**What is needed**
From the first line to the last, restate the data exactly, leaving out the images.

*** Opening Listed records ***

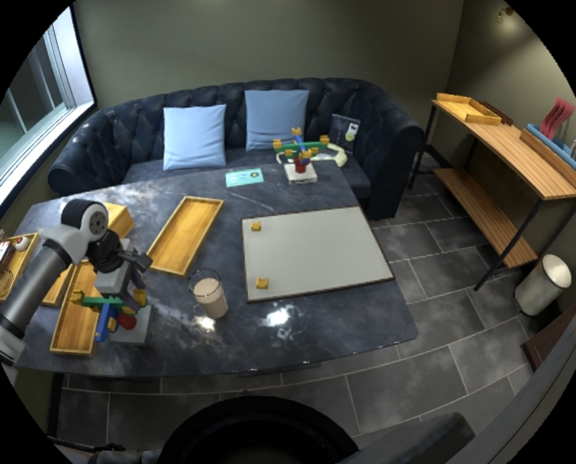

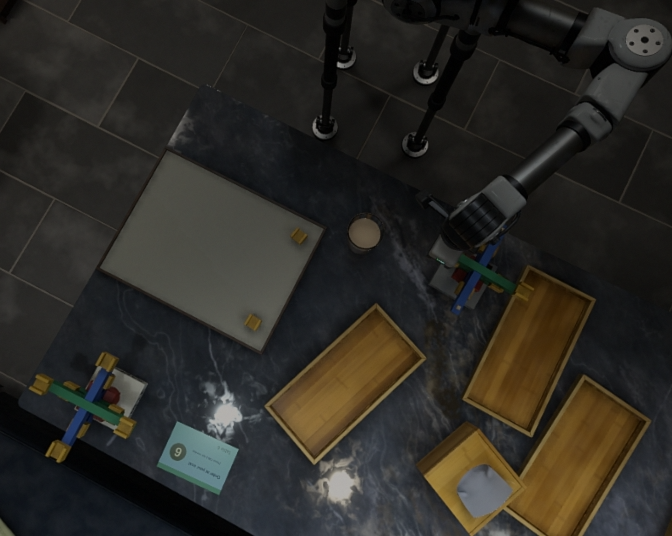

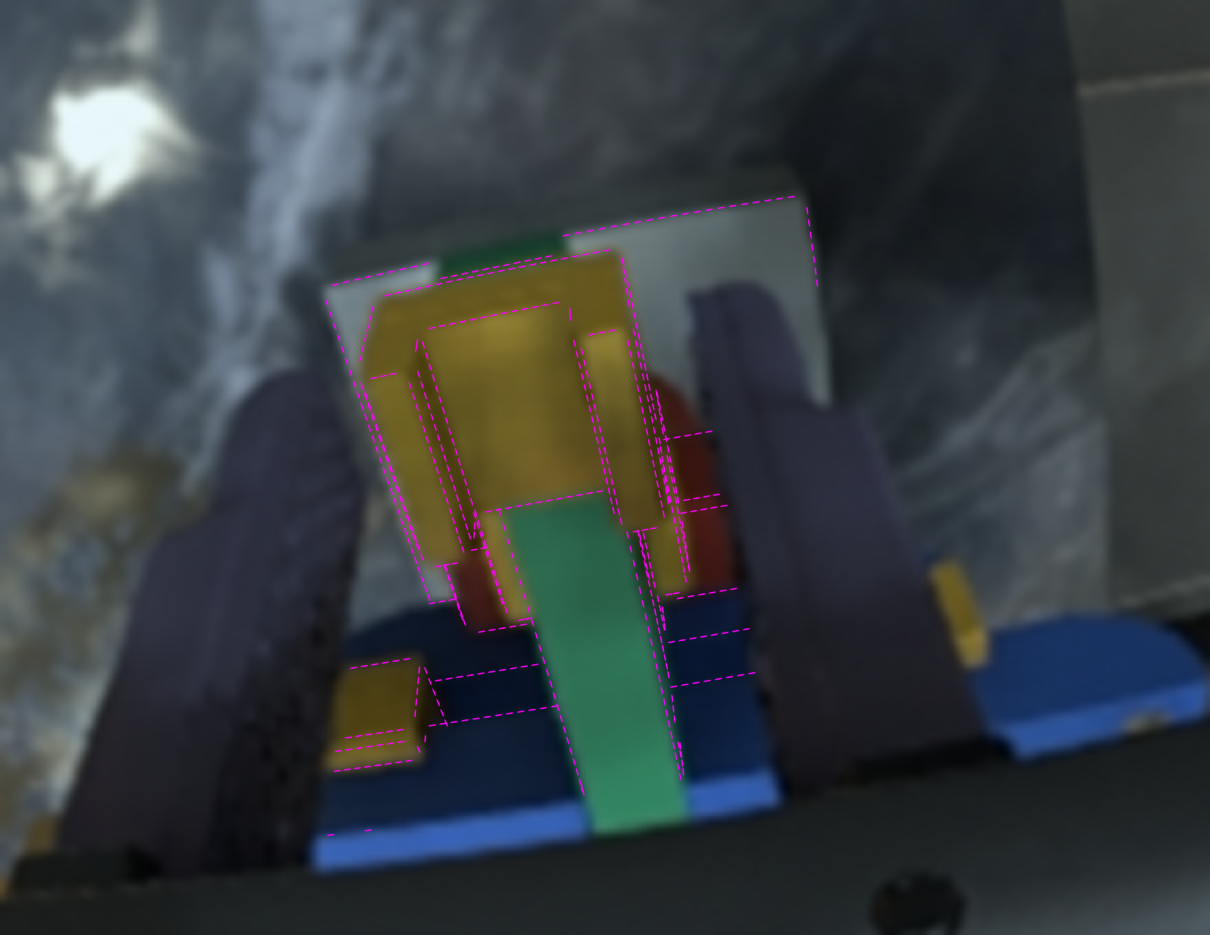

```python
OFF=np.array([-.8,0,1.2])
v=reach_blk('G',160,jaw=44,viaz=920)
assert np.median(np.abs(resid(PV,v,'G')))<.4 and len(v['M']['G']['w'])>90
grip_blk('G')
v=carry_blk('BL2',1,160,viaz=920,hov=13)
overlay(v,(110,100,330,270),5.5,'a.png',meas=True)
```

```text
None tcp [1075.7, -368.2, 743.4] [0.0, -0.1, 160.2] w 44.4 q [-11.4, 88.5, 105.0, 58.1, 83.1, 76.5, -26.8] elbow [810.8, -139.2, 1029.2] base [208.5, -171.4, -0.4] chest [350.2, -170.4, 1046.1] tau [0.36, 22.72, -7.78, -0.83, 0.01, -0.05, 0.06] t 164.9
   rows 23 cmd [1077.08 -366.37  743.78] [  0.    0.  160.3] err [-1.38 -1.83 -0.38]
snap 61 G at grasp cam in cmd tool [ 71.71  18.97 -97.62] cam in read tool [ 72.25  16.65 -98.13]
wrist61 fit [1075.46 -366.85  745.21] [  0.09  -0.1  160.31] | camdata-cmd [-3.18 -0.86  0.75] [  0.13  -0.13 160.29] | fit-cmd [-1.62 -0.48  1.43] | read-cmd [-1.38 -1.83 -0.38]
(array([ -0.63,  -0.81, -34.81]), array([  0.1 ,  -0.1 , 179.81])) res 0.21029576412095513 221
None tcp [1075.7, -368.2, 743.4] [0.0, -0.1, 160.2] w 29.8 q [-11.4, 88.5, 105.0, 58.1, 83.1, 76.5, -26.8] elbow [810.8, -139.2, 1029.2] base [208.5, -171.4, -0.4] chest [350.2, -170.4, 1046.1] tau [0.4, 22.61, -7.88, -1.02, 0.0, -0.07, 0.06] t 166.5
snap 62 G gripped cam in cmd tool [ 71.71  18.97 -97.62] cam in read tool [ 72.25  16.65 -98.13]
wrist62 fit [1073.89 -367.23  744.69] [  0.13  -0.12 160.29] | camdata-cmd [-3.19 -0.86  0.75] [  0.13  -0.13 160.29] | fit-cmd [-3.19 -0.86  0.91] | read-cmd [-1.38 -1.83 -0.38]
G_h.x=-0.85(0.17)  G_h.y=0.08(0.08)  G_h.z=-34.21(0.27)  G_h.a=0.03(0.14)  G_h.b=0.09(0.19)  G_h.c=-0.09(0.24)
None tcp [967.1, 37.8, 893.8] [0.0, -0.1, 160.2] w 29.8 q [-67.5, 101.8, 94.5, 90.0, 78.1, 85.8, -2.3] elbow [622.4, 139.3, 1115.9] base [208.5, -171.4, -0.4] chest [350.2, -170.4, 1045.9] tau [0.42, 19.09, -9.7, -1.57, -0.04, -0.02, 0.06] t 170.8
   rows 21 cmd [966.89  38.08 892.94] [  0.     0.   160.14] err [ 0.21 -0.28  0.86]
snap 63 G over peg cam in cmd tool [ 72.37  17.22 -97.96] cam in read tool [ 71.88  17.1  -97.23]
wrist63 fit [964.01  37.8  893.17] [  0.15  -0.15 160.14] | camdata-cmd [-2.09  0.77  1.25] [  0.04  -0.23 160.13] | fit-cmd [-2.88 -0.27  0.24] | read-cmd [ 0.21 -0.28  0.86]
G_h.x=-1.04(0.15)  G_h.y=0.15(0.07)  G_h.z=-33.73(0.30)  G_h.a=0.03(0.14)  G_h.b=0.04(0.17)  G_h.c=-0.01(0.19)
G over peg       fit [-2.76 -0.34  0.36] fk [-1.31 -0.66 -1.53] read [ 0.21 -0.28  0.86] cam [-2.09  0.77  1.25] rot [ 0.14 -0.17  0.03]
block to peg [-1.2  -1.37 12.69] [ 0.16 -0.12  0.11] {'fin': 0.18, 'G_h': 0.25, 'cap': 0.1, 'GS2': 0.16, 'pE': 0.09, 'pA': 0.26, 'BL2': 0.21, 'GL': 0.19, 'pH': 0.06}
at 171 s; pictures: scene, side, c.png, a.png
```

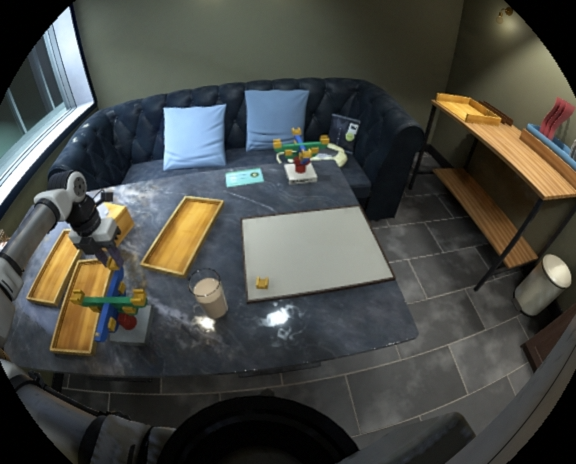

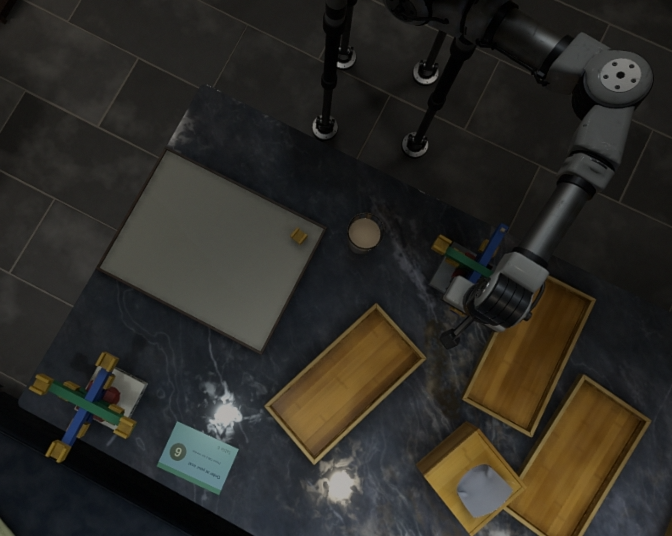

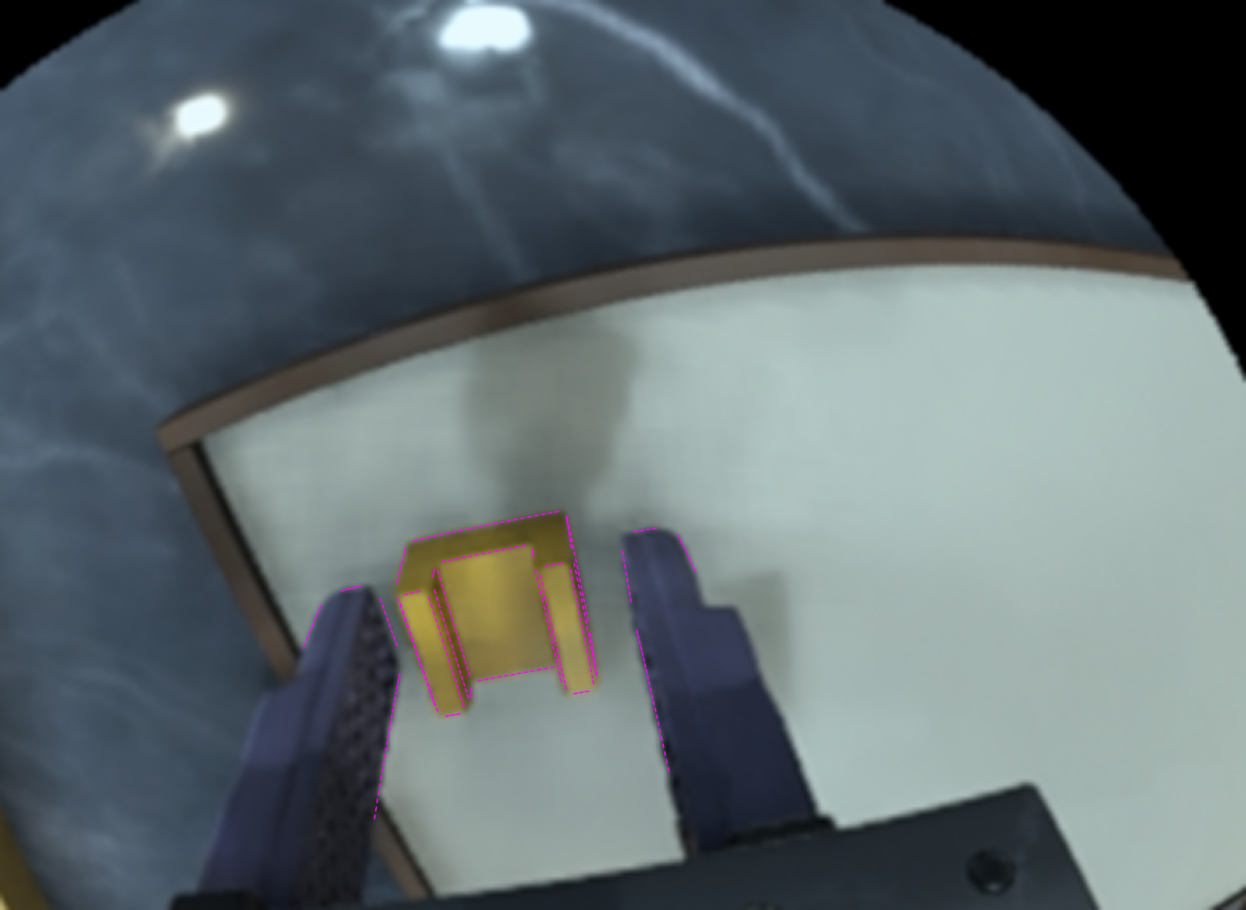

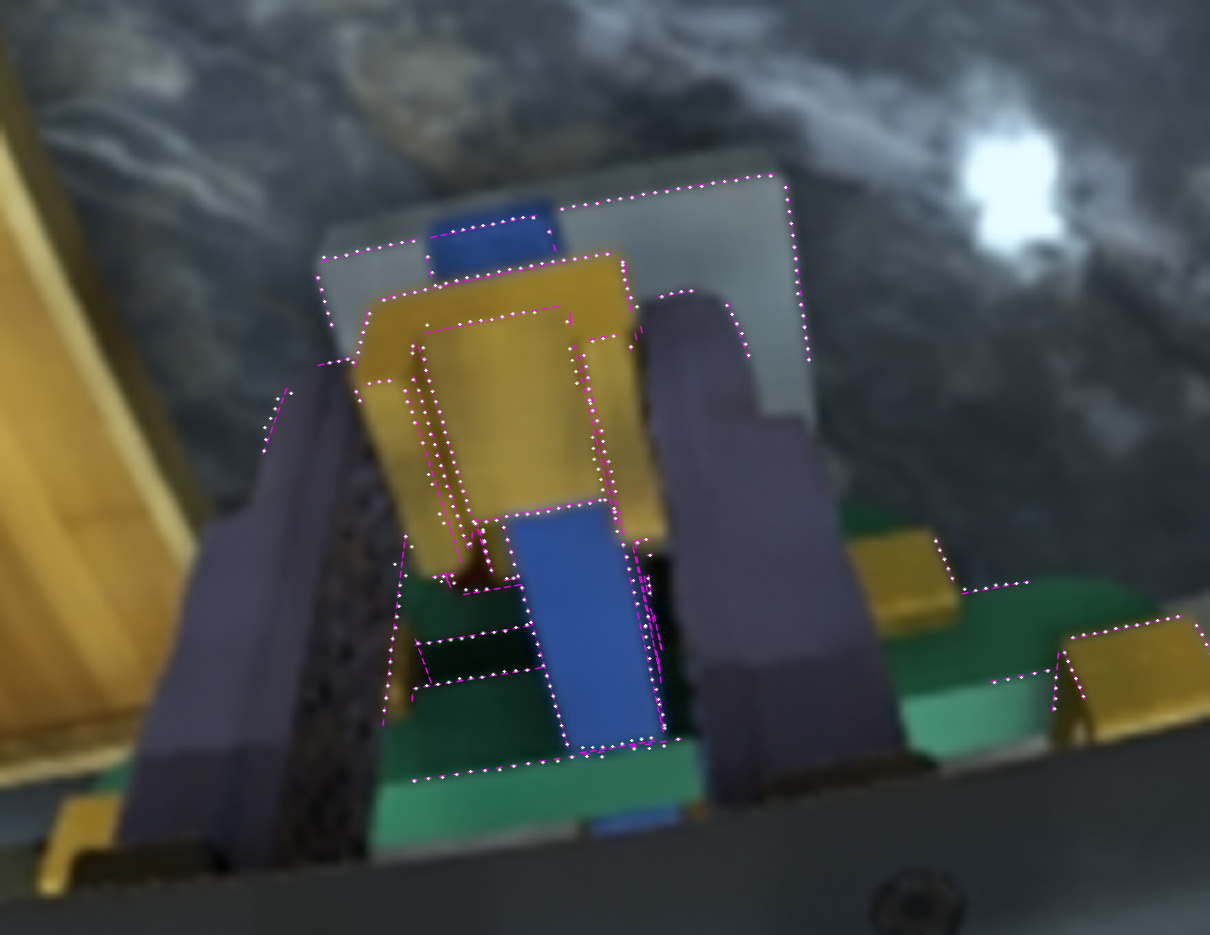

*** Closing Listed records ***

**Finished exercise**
```python
OFF=np.array([-.8,0,1.2])
v=reach_blk('G',160,jaw=44,viaz=920)
assert np.median(np.abs(resid(PV,v,'G')))<.4 and len(v['M']['G']['w'])>90
grip_blk('G')
v=carry_blk('BL2',1,160,viaz=920,hov=13)
overlay(v,(110,100,330,270),5.5,'a.png',meas=True)
```

```text
None tcp [1075.7, -368.2, 743.4] [0.0, -0.1, 160.2] w 44.4 q [-11.4, 88.5, 105.0, 58.1, 83.1, 76.5, -26.8] elbow [810.8, -139.2, 1029.2] base [208.5, -171.4, -0.4] chest [350.2, -170.4, 1046.1] tau [0.36, 22.72, -7.78, -0.83, 0.01, -0.05, 0.06] t 164.9
   rows 23 cmd [1077.08 -366.37  743.78] [  0.    0.  160.3] err [-1.38 -1.83 -0.38]
snap 61 G at grasp cam in cmd tool [ 71.71  18.97 -97.62] cam in read tool [ 72.25  16.65 -98.13]
wrist61 fit [1075.46 -366.85  745.21] [  0.09  -0.1  160.31] | camdata-cmd [-3.18 -0.86  0.75] [  0.13  -0.13 160.29] | fit-cmd [-1.62 -0.48  1.43] | read-cmd [-1.38 -1.83 -0.38]
(array([ -0.63,  -0.81, -34.81]), array([  0.1 ,  -0.1 , 179.81])) res 0.21029576412095513 221
None tcp [1075.7, -368.2, 743.4] [0.0, -0.1, 160.2] w 29.8 q [-11.4, 88.5, 105.0, 58.1, 83.1, 76.5, -26.8] elbow [810.8, -139.2, 1029.2] base [208.5, -171.4, -0.4] chest [350.2, -170.4, 1046.1] tau [0.4, 22.61, -7.88, -1.02, 0.0, -0.07, 0.06] t 166.5
snap 62 G gripped cam in cmd tool [ 71.71  18.97 -97.62] cam in read tool [ 72.25  16.65 -98.13]
wrist62 fit [1073.89 -367.23  744.69] [  0.13  -0.12 160.29] | camdata-cmd [-3.19 -0.86  0.75] [  0.13  -0.13 160.29] | fit-cmd [-3.19 -0.86  0.91] | read-cmd [-1.38 -1.83 -0.38]
G_h.x=-0.85(0.17)  G_h.y=0.08(0.08)  G_h.z=-34.21(0.27)  G_h.a=0.03(0.14)  G_h.b=0.09(0.19)  G_h.c=-0.09(0.24)
None tcp [967.1, 37.8, 893.8] [0.0, -0.1, 160.2] w 29.8 q [-67.5, 101.8, 94.5, 90.0, 78.1, 85.8, -2.3] elbow [622.4, 139.3, 1115.9] base [208.5, -171.4, -0.4] chest [350.2, -170.4, 1045.9] tau [0.42, 19.09, -9.7, -1.57, -0.04, -0.02, 0.06] t 170.8
   rows 21 cmd [966.89  38.08 892.94] [  0.     0.   160.14] err [ 0.21 -0.28  0.86]
snap 63 G over peg cam in cmd tool [ 72.37  17.22 -97.96] cam in read tool [ 71.88  17.1  -97.23]
wrist63 fit [964.01  37.8  893.17] [  0.15  -0.15 160.14] | camdata-cmd [-2.09  0.77  1.25] [  0.04  -0.23 160.13] | fit-cmd [-2.88 -0.27  0.24] | read-cmd [ 0.21 -0.28  0.86]
G_h.x=-1.04(0.15)  G_h.y=0.15(0.07)  G_h.z=-33.73(0.30)  G_h.a=0.03(0.14)  G_h.b=0.04(0.17)  G_h.c=-0.01(0.19)
G over peg       fit [-2.76 -0.34  0.36] fk [-1.31 -0.66 -1.53] read [ 0.21 -0.28  0.86] cam [-2.09  0.77  1.25] rot [ 0.14 -0.17  0.03]
block to peg [-1.2  -1.37 12.69] [ 0.16 -0.12  0.11] {'fin': 0.18, 'G_h': 0.25, 'cap': 0.1, 'GS2': 0.16, 'pE': 0.09, 'pA': 0.26, 'BL2': 0.21, 'GL': 0.19, 'pH': 0.06}
at 171 s; pictures: scene, side, c.png, a.png
```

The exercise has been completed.